In the illustrated embodiment, three of the clips 2 are secured to a left side of the dielectric body 1, while another three of the clips 2 are secured to a right side of the dielectric body 1. Although an example with six clips is shown, the electronic component 10 can include more or fewer clips. Further, the clips 2 can be arranged on the dielectric body 1 in other ways, for instance, on more or fewer sides of the dielectric body or in a different arrangement along the sides. Accordingly, other implementations are possible.

The clips 2 can be attached to the dielectric body 1 in any suitable way, for instance, using an adhesive. In some implementations, the clips 2 are plated to the dielectric body 1 using a plating process and/or placed in recesses in the dielectric body 1.

FIG. 2A is a side view of one embodiment of an electronic assembly 20 using the electronic components of FIG. 1 for providing vertical interconnects. The electronic assembly 10 includes a first circuit board 11, a second circuit board 12, a first electronic component 10a, and a second electronic component 10b.

In the illustrated embodiment, clips 2a are secured to the first electronic component 10a, while clips 2b are secured to the second electronic component 10b. The clips 2a/2b are used to provide electrical connections from the first circuit board 11 to the second circuit board 12. For example, the clips 2a/2b can be used to carry power (for example, a supply voltage and/or ground) and/or signals between the circuit boards 11/12 as desired.

In certain implementations, each clip includes a top portion on a top surface of the dielectric body, a bottom portion on a bottom surface of the dielectric body, and a side portion connecting the top portion to the bottom portion along a side of the dielectric body. For example, the clip 2a includes a top portion 2a1, a bottom portion 2a2 and a side portion 2a3. Thus, the clips can wrap around a side of the dielectric body to provide an electrical connection from above the dielectric body to below the dielectric body.

As shown in FIG. 2A, the top portion 2a1 is interposed between the dielectric body 1a and the first circuit board 11, while the bottom portion 2a2 is interposed between the dielectric body 1a and the second circuit board 12. The top portion 2a1 is electrically connected (for instance, soldered) to a corresponding electrical terminal of the first circuit board 11, while the bottom portion 2a2 is electrically connected (for instance, soldered) to a corresponding electrical terminal of the second circuit board 12.

FIG. 2B is a side view of another embodiment of an electronic assembly 30 using the electronic components of FIG. 1 for providing vertical interconnects.

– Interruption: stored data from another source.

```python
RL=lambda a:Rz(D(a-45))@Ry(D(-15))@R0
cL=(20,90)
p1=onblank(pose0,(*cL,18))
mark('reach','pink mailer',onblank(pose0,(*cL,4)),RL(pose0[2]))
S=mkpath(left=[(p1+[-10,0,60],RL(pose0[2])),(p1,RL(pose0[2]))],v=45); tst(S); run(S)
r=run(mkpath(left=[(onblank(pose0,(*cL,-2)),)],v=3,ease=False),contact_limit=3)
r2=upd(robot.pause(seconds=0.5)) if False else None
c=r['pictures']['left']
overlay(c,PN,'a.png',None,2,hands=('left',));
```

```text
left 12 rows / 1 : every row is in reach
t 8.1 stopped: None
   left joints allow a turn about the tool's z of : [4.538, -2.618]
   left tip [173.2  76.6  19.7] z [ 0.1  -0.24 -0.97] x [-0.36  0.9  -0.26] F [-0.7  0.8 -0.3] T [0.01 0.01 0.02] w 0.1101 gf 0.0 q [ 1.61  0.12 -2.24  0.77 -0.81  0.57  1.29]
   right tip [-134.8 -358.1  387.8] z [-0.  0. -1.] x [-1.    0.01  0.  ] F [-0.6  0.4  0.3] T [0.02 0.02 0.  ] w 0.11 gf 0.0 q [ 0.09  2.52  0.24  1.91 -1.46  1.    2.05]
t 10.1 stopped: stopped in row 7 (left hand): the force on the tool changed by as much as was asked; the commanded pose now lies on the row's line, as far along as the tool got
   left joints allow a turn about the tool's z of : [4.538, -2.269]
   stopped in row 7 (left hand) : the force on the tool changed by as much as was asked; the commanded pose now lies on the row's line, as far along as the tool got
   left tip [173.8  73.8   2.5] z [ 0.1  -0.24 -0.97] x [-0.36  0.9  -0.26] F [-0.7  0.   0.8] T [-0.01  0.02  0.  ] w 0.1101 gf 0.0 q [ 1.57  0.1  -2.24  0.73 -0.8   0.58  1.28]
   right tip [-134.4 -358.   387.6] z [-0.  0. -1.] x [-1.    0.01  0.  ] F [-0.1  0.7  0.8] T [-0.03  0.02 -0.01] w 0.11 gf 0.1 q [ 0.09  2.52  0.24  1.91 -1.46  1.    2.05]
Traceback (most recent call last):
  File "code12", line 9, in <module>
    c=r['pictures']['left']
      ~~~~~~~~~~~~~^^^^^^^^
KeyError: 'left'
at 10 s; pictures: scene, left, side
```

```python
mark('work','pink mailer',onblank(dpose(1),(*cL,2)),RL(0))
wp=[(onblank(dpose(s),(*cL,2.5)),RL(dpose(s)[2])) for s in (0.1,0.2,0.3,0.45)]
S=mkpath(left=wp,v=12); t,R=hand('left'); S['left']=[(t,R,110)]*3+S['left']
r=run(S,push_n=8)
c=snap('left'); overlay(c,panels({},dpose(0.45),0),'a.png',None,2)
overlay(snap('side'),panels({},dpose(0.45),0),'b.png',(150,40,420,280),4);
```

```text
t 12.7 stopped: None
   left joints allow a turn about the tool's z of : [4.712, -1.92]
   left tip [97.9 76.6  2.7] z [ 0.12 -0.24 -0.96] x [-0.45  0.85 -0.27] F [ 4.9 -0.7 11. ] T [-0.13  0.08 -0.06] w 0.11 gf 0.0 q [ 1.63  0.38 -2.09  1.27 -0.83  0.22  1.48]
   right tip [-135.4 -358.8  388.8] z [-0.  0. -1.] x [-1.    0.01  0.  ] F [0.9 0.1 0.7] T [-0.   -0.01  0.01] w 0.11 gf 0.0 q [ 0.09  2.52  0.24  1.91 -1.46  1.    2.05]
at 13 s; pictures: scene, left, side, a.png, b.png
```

The electronic module 30 of FIG. 2B is similar to the electronic assembly 20 of FIG. 1B, except that the electronic assembly depicts various semiconductor dies 3, surface mount components 4, and electrical connectors 5 included on the circuit boards 11/12 as shown. The electronic circuitry on the first circuit board 11 can be electrically connected to the electronic circuitry of the second circuit board 12 using the clips 2a/2b. Thus, the semiconductor dies 3, surface mount components 4, and electrical connectors 5 can be interconnected as desired to achieve a particular function.

Although one example of electronic circuitry for each circuit board is shown, the circuit boards can include electronic circuitry implemented in a wide variety of ways. Accordingly, other implementations are possible.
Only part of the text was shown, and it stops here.